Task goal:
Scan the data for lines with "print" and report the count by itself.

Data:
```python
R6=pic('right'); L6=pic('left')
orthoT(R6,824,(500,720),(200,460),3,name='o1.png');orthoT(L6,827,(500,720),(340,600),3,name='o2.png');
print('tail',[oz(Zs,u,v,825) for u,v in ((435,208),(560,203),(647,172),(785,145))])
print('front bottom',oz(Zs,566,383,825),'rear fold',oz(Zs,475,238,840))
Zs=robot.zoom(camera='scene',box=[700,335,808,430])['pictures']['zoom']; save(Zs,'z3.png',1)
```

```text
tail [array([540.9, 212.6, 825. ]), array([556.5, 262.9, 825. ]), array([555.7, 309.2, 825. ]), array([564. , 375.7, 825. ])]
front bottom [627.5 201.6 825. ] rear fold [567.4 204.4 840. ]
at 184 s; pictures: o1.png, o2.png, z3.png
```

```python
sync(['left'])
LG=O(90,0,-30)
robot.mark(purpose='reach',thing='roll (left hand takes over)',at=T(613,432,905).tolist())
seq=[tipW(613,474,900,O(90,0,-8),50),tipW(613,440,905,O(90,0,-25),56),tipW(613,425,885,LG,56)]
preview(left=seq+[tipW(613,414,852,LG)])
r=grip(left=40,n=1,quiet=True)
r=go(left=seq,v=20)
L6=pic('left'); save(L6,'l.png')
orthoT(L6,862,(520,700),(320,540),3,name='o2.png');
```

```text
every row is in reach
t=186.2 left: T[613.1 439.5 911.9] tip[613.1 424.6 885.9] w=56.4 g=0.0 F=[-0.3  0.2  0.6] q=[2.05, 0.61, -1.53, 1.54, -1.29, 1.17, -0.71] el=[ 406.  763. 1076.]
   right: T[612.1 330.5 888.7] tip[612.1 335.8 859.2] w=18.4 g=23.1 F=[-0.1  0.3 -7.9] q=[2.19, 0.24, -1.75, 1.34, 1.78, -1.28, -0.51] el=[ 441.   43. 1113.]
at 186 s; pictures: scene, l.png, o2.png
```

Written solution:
2